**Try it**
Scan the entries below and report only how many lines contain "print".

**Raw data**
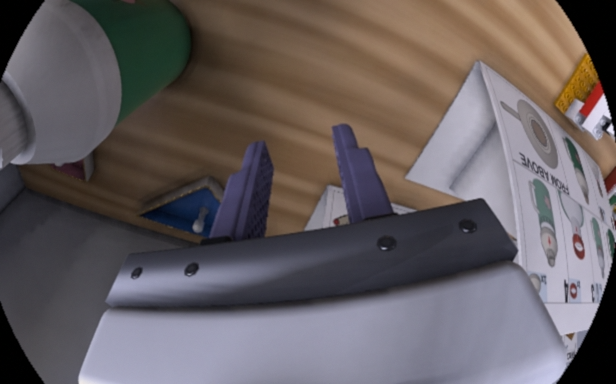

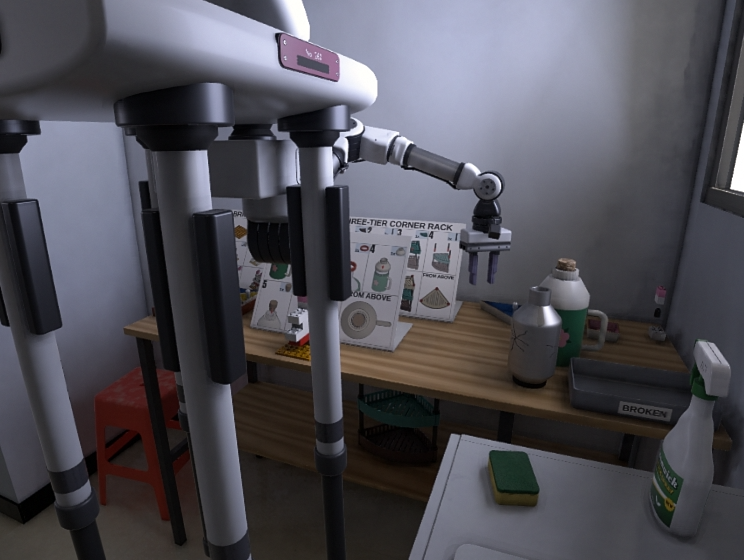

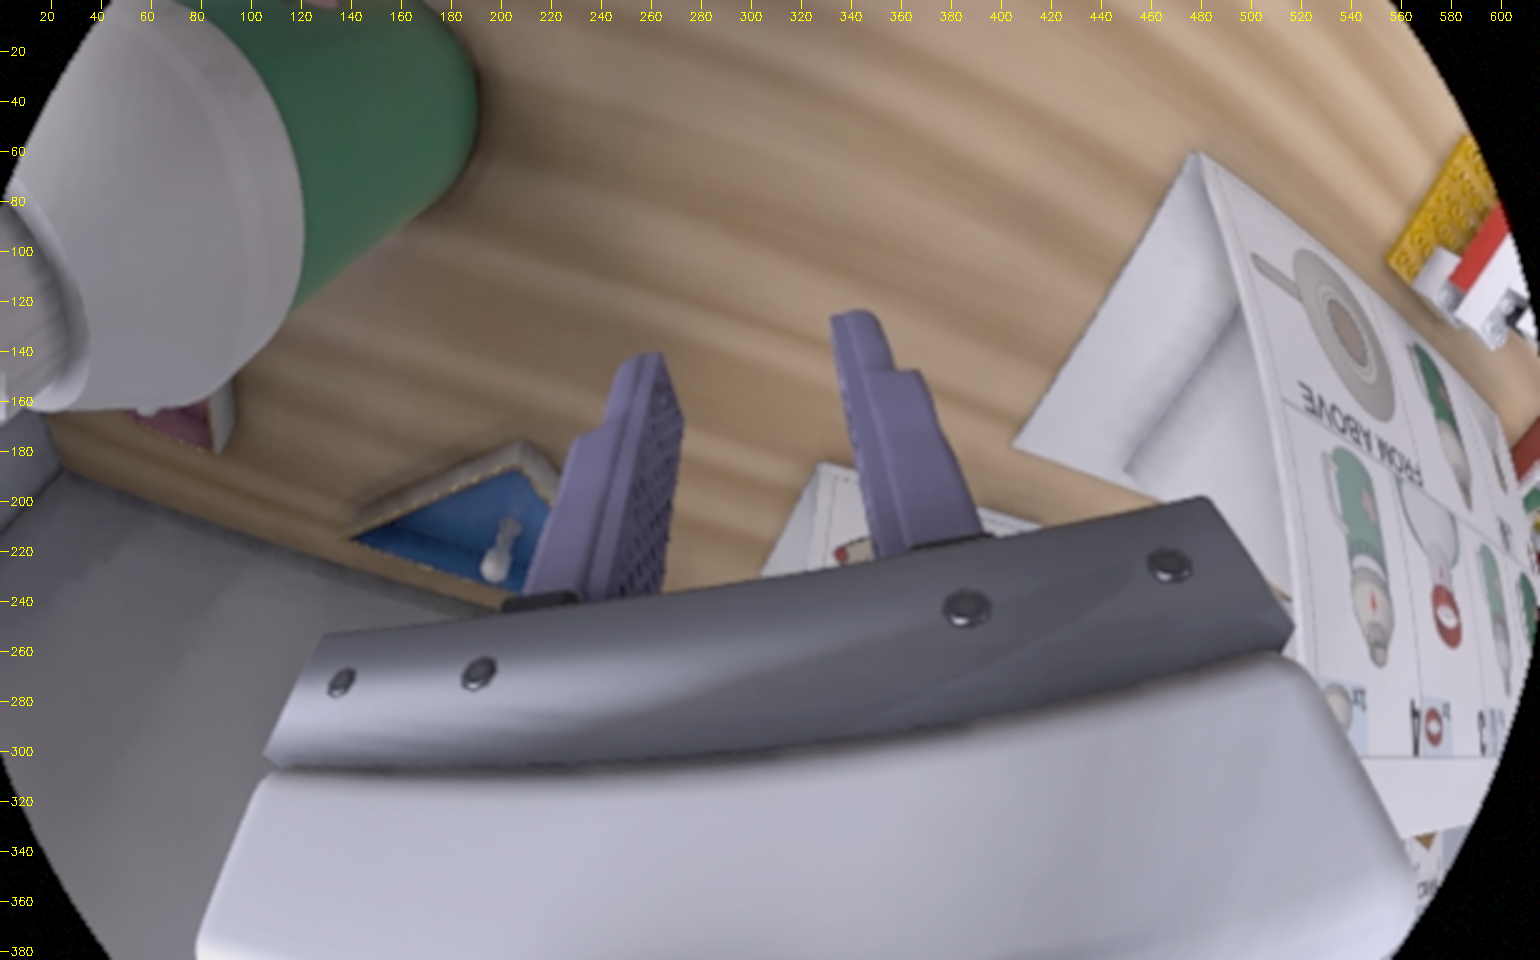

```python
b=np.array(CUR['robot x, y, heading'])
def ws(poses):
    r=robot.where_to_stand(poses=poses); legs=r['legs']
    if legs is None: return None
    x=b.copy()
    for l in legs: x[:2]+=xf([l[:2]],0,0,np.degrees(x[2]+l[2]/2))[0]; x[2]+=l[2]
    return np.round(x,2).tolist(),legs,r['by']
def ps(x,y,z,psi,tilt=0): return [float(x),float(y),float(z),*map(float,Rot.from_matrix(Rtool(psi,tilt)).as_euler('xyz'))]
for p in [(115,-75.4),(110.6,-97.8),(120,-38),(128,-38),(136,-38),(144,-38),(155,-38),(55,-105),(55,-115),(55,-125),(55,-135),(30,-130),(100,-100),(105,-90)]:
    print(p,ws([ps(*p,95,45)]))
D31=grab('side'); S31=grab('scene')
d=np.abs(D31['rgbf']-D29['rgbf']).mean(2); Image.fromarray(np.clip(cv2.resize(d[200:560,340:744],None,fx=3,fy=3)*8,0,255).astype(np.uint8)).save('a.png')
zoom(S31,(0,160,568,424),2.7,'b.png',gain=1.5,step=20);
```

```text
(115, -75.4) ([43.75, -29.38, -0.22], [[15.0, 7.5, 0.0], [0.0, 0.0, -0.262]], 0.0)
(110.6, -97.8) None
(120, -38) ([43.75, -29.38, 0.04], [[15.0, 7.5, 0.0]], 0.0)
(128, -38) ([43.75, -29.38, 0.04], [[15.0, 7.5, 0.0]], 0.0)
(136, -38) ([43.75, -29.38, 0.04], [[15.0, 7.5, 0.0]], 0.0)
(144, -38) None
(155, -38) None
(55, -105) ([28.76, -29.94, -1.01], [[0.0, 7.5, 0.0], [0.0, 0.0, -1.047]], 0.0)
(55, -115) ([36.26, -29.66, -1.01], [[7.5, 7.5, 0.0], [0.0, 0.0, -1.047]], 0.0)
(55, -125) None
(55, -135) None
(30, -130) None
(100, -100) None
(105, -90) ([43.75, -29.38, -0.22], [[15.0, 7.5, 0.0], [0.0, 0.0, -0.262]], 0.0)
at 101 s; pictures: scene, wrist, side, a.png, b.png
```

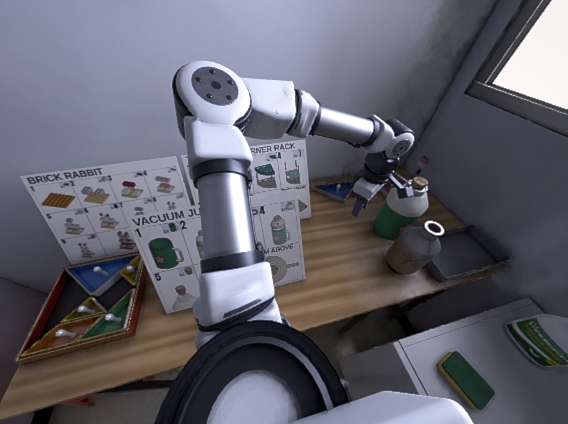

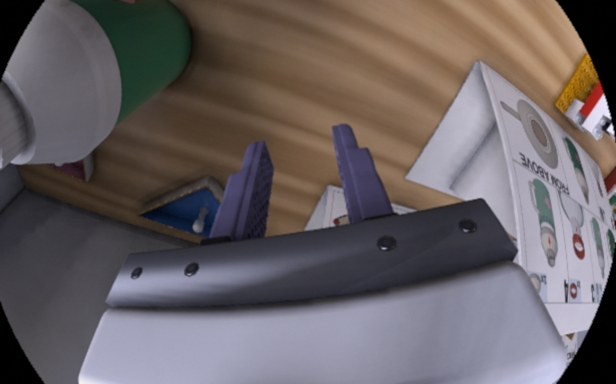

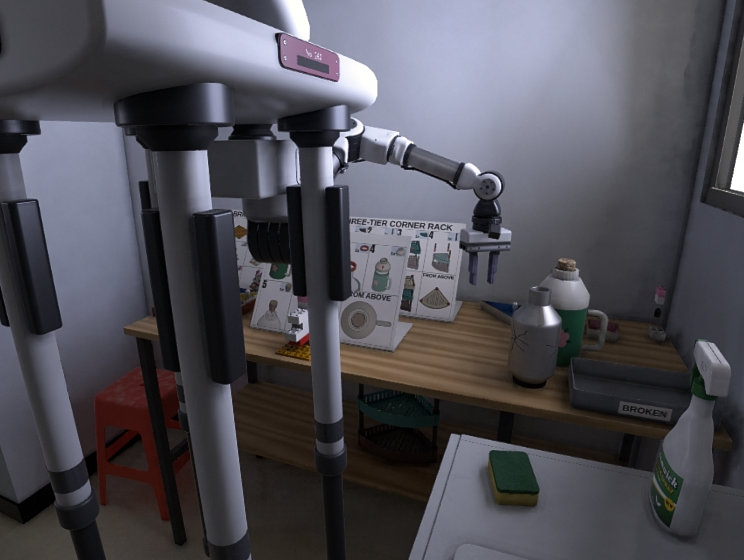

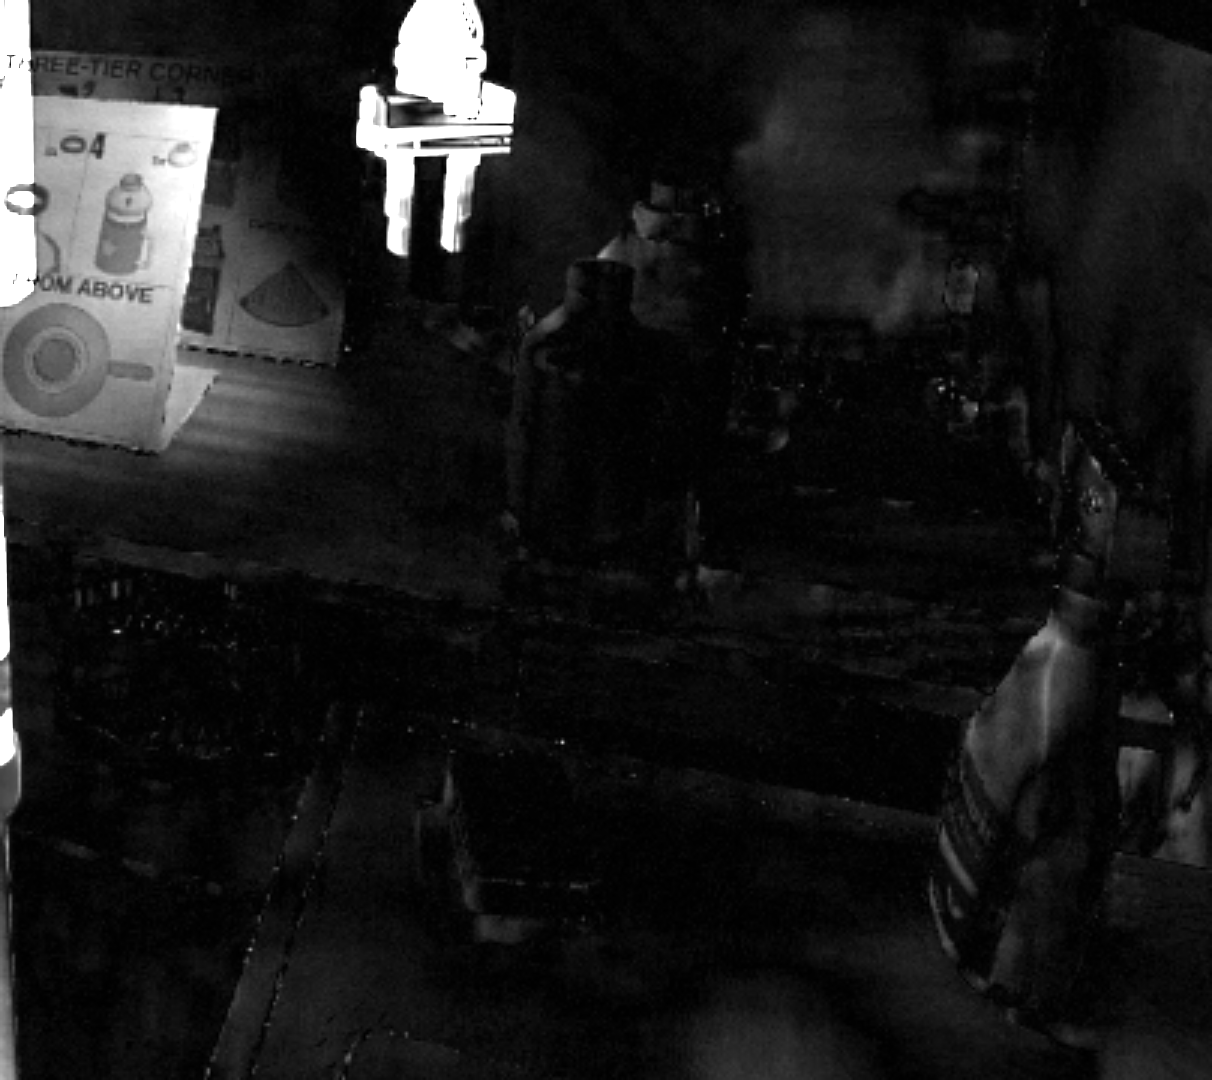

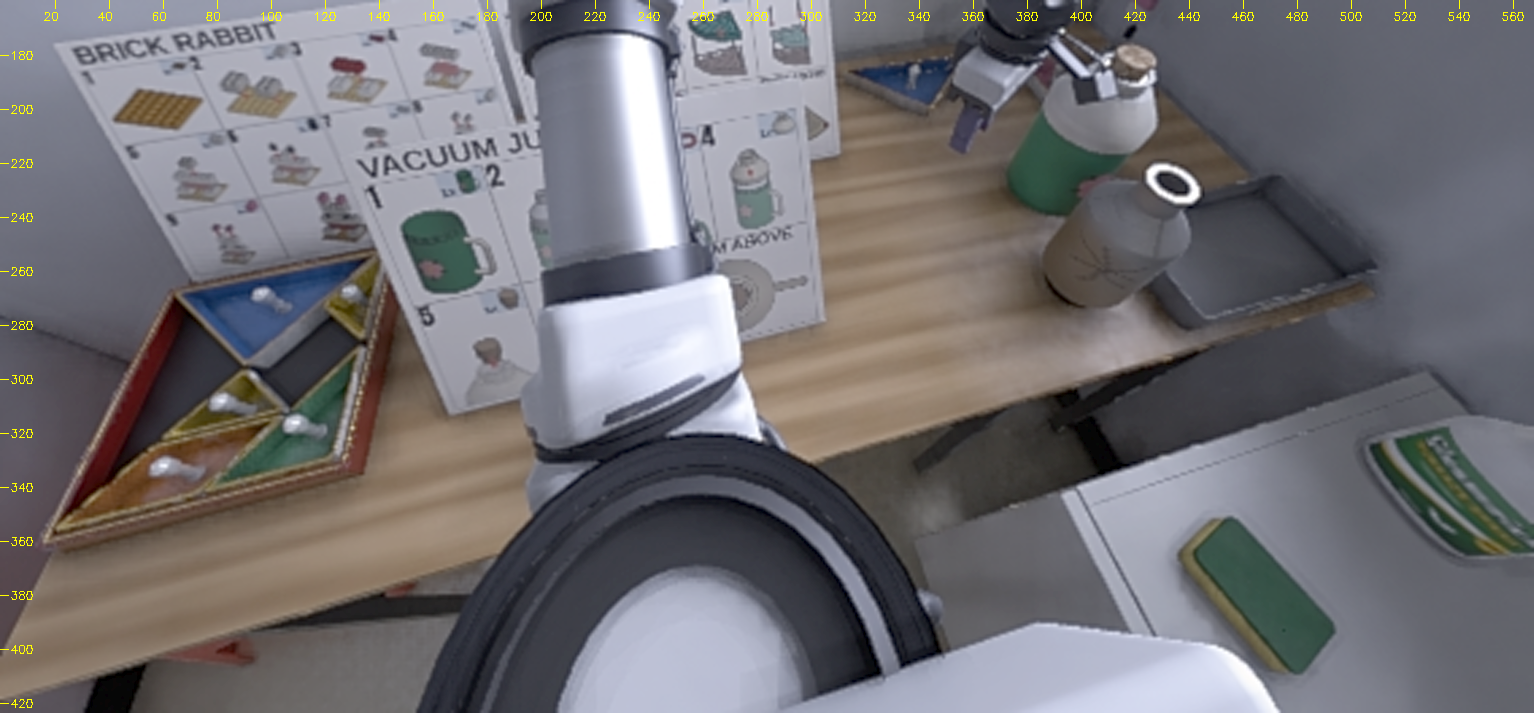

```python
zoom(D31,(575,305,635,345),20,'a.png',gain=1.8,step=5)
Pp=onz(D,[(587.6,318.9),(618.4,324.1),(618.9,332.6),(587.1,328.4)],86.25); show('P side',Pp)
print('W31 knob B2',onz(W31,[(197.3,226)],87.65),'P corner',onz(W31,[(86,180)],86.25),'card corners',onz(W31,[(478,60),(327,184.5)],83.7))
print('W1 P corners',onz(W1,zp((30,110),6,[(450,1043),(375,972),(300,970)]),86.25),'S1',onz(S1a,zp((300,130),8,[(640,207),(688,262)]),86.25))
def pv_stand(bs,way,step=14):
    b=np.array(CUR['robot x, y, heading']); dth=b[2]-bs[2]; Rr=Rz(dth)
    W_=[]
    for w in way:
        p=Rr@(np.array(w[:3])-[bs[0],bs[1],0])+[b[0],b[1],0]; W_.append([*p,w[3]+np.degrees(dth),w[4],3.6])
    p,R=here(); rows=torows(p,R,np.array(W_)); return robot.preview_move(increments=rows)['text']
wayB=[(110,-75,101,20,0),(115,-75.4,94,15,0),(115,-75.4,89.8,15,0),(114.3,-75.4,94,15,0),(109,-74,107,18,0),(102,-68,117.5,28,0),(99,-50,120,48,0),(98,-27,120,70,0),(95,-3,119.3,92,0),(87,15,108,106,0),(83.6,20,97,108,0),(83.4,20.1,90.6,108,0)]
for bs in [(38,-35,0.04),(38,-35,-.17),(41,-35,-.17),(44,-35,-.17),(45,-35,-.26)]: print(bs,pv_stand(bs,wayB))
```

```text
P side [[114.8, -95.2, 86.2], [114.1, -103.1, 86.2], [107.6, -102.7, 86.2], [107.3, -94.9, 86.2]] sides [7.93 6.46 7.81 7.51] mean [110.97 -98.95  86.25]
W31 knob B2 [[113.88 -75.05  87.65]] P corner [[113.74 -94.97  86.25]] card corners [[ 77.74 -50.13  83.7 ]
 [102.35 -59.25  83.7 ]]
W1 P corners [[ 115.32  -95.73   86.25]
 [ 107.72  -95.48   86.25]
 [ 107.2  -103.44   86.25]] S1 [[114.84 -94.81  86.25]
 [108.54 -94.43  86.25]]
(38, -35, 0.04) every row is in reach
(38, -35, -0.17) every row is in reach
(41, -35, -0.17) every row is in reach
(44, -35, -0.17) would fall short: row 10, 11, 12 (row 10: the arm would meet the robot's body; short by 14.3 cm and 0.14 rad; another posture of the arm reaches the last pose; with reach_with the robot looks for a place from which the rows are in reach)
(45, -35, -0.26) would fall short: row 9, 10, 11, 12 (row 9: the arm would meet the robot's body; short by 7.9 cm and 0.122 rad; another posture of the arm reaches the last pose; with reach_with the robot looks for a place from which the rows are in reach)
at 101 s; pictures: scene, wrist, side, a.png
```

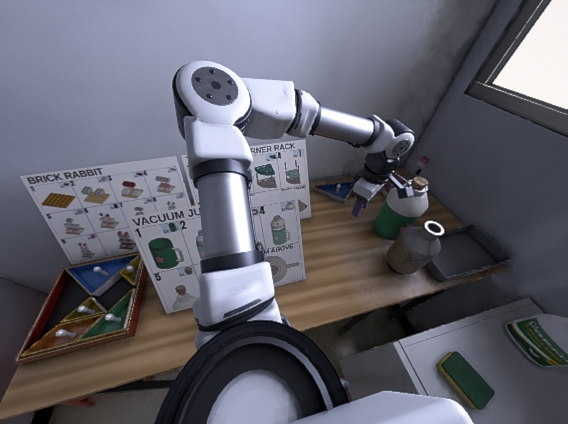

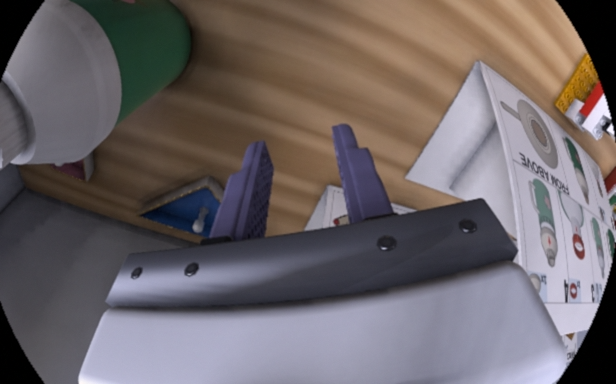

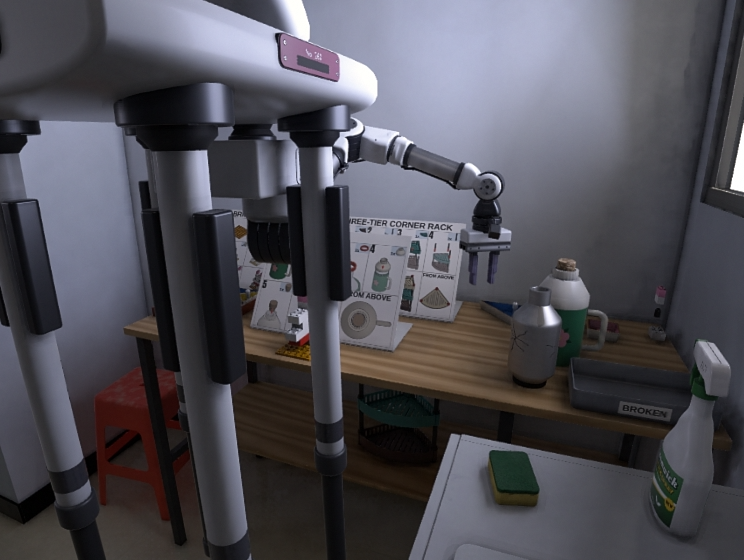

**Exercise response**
4